Eines frühen Morgens ritten zwei Gestalten langsam auf einem laubbedeckten Pfad in den Sherwood Forest. Sie waren gekleidet in lange Umhänge, die über den ganzen Körper und noch weit über die Leiber der Pferde hingen, die Kapuzen tief über die Köpfe gezogen. Das gleichmäßige Getrappel der Hufe klang laut und deutlich durch die Morgenstille. Sonnenstrahlen stachen fast waagerecht durch das Laub und erhellten den Pfad unregelmäßig. Die beiden schienen es nicht eilig zu haben.

Im Unterholz neben dem Weg verborgen, lauerten zwei andere Gestalten. Es waren Bull und Much, der Sohn des Müllers. Much war nicht gerade groß, schmächtig und nicht eben der hellste Kopf unter Robins Leuten. Aber wahrscheinlich kam er deshalb so gut mit Bull aus. Sie waren auf der Jagd gewesen, doch als sie auf die beiden Reiter gestoßen waren, zwei so verlockende Opfer, wollten sie lieber ihnen auf der Spur bleiben. Sie eilten den beiden Reitern ein Stück voraus und duckten sich hinter einer Biegung des Weges. Zur Tarnung steckten sie sich noch schnell einige belaubte Zweige in die Gürtel. Dass diese Tarnversuche nichts weniger als lächerlich wirkten, war ihnen nicht bewusst.

So warteten sie auf die Reiter, die sie in einiger Entfernung schon herannahen sahen. Bull rückte ganz nahe an Much heran und flüsterte ihn aufgeregt zu: „Du nimmst den linken.“

Gut“, sagte Much, aber ihm war anzusehen, dass er gar nicht wusste, wo rechts oder links war. Nach einem kurzen Moment des Überlegens fragte er dann auch unsicher: „Welcher ist der linke?“

Bull schüttelte abschätzig den Kopf und hielt ihm seine rechte Hand hin, wobei er mit den Fingern wackelte. Much nickte, aber sein Gesicht zeigte immer noch pure Ratlosigkeit. „Und welchen nimmst du?“ fragte er Bull.

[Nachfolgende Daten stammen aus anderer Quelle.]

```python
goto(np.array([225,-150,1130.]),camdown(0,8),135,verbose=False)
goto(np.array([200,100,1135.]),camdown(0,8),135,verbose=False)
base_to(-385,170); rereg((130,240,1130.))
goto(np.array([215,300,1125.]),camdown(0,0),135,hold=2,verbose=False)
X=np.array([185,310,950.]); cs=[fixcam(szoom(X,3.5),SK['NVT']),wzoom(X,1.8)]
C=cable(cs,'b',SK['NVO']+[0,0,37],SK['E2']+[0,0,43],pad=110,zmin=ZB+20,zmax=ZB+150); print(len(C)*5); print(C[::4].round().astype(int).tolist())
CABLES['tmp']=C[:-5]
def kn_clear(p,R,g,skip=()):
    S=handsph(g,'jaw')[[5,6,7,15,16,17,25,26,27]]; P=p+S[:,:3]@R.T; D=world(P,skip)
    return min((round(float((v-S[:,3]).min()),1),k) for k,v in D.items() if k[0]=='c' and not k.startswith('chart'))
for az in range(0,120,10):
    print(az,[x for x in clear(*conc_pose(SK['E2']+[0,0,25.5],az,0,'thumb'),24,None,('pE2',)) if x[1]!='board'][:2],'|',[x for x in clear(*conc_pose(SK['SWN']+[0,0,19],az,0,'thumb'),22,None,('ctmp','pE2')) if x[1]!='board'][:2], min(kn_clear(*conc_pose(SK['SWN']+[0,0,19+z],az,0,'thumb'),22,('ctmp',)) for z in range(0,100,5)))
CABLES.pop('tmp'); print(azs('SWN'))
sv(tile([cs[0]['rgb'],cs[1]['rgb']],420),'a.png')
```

Der seufzte und entgegnete gereizt: „Na, wenn du den linken nimmst, nehme ich natürlich den rechten.“

Worauf Much fragte: „Und welcher ist der rechte?“

Na, der neben dem ...“, entnervt und auch unsicher, ob er sich nicht gerade um Kopf und Kragen redete, brach Bull ab. Dann, um sich keine Blöße zu geben, schlug er vor: „Ach, wir springen einfach raus und schnappen sie uns!“

Bull sah aus den Augenwinkeln, dass die Reiter sich inzwischen weiter genähert hatten. Also bedeutete er Much, jetzt endlich den Mund zu halten. Als sie direkt vor ihnen waren, rief er: „Los!“, sie sprangen aus ihrer Deckung und verstellten ihnen mit schussbereiten Bögen den Weg. Die Pferde schreckten zurück, so dass die Reiter Mühe hatten, sie im Griff zu behalten.

Halt!“ rief Much und reckte sich so hoch er konnte. „Eine kleine Spende, wenn ich bitten darf.“ Der Reiter vor ihm warf mit einer schnellen Bewegung seine Kapuze zurück. Es war eine junge Frau - Lady Marian. Aber das wussten die beiden vor ihr natürlich nicht. Nun nahm auch der andere Reiter seine Kapuze ab, und zum Vorschein kam ein zweites Frauengesicht, wenn auch ein entschieden dickeres und hässlicheres.

Marian blickte verächtlich auf die beiden Gestalten herunter und missachtete souverän die auf sie gerichteten Pfeile. „Eine Spende? Wofür?“, fragte sie sarkastisch.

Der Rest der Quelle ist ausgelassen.